December 2022

From Mom & Pop to Meme: Communications Considerations of BlackRock’s Retail Voting Proposal

As we put the US midterm election cycle behind us, voting rights has cropped up as a major issue in the corporate governance community as well. Issuers have long bemoaned the power of a handful of major institutions that could sway elections with the click of a keyboard. 

Now, BlackRock Chairman and CEO Larry Fink is determined to give his clients the power that BlackRock and its stewardship team wield—shareholder voting rights for individual investors of publicly traded companies. If his vision comes to fruition, in the same way that citizens are bombarded with every manner of social media posts, text messages, emails, phone calls, billboards and television ads received during political elections, we expect that proxy campaigns could end up looking a lot like political campaigns.

First, some context. In early November, Fink’s letter announced BlackRock’s plans to expand its Voting Choice program to allow more investors, including a pilot group of individual investors, the option to engage more directly in proxy voting. Institutional asset management peer Vanguard also recently announced plans to test retail investor voting capabilities starting early next year.

In many ways, these initiatives are the next step in a long-term trend of individual investors’ increasing influence in markets, which we have seen unfold via social media platforms like Reddit’s wallstreetbets and Stocktwits. Gladstone reflected on that phenomenon recently for Harvard Law’s Corporate Governance blog. The plans by BlackRock and Vanguard are also an expedient response to those who criticize the perceived outsize influence that large institutional investors and advisory firms ISS and Glass Lewis have in corporate decision-making.

Not all in the corporate governance world are pleased. Some believe these moves would end up giving ISS even more clout, arguing that it is hard to imagine individual investors will take the time to fill out vote preferences, let alone vote directly, on most proxy matters. Meanwhile, others have taken a “leave it to the experts” approach, pointing out that this adds costs and complications to an already complicated system. Some of those criticisms may be fair – for example, today only about a quarter of BlackRock’s AUM with access to Voting Choice seem to exercise it – however, they largely ignore the significance of these steps when it comes to high-stakes situations.

That’s because like in an election for a hotly contested house district, margins matter in corporate elections. Pass-through voting features have the potential to meaningfully impact outcomes of close votes on a range of issues from proxy contests and M&A, to environmental, social and other governance matters. On these matters, individual investors, and smaller institutions who are clients of BlackRock, Vanguard and others, may now be inclined to independently cast votes on certain issues that matter to them. They are new swing voters that will need to be persuaded, to continue the political campaign analogy.

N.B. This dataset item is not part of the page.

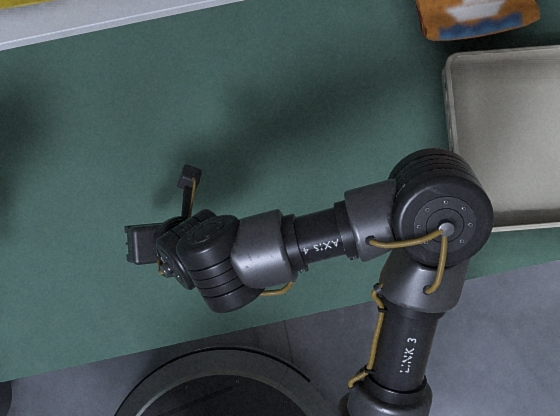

In short, pass-through voting doesn’t mean that individual investors will, suddenly, begin voting on all of the proxies they are eligible to vote on. It means that investors will be increasingly aware that they will have the option to vote if they would like to. And for retail investors who may be voting for the first time, education will be crucial to ensuring both the rationale and process for voting is understood.

Management teams, legal departments and communications teams would be well advised to be prepared for the potential ramifications and plan their shareholder engagement accordingly.

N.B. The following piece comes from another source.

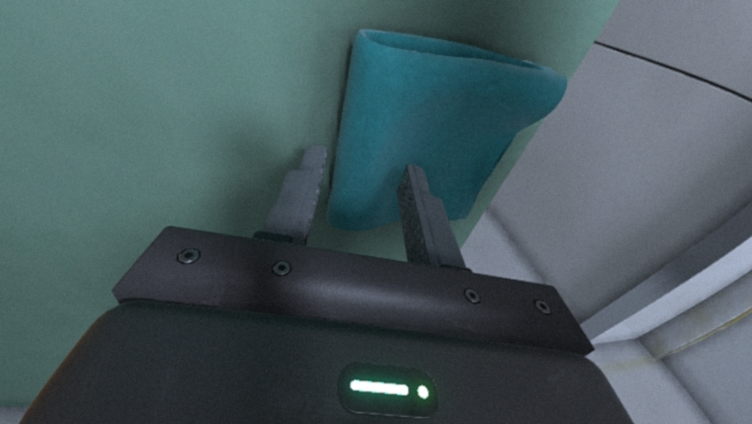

Here are a few observations on what this might mean for communications from our discussions with clients and advisors:

  1. Plan for the new environment
  • Individual investor communications will now need to be part and parcel of communications planning around proxy issues. It will be important to create proxy solicitation materials that are easy to understand and clearly lay out the matters to be voted on.
  • Get-out-the-vote campaigns will be an even more important feature of proxy campaigns, as issuers and others will work to “activate” holders into exercising voting choice.
  • Issuers will have many more engagement demands as smaller funds may seek meetings or conversations; they will need to consider borrowing tactics from IR, including hosting conference calls, or creating dedicated solicitation websites to get their message across.
  • Don’t forget about employees. Employees can be important voters in situations where there is an Employee Stock Ownership Plan (ESOP) or employees otherwise own a chunk of shares outstanding.
  • Sharpen retail engagement strategies
  • Develop a coordinated, targeted communications strategy specifically tailored to the retail shareholder base – to ensure shareholders know what they’re voting for, how to vote and why it matters.
  • Ensure a presence across prominent social media platforms – LinkedIn, Twitter, Reddit and Stocktwits – well ahead of any significant votes so that accounts can be properly vetted and verified. Ditto for Robinhood.
  • Your retail base should be hearing from management throughout the year, from videos on social in which management provides critical business updates to opportunities for retail shareholder participation in earnings calls and more.
  • Just like in a political campaign, third-party endorsements can be powerful with the retail crowd and the backing of financial social media influencers could have a significant impact.

There’s still a lot to be understood about the rising power of the individual shareholder and how BlackRock’s expansion of its Voting Choice program will play out. One thing is clear, it’s time for more approachable and accessible communications to investors.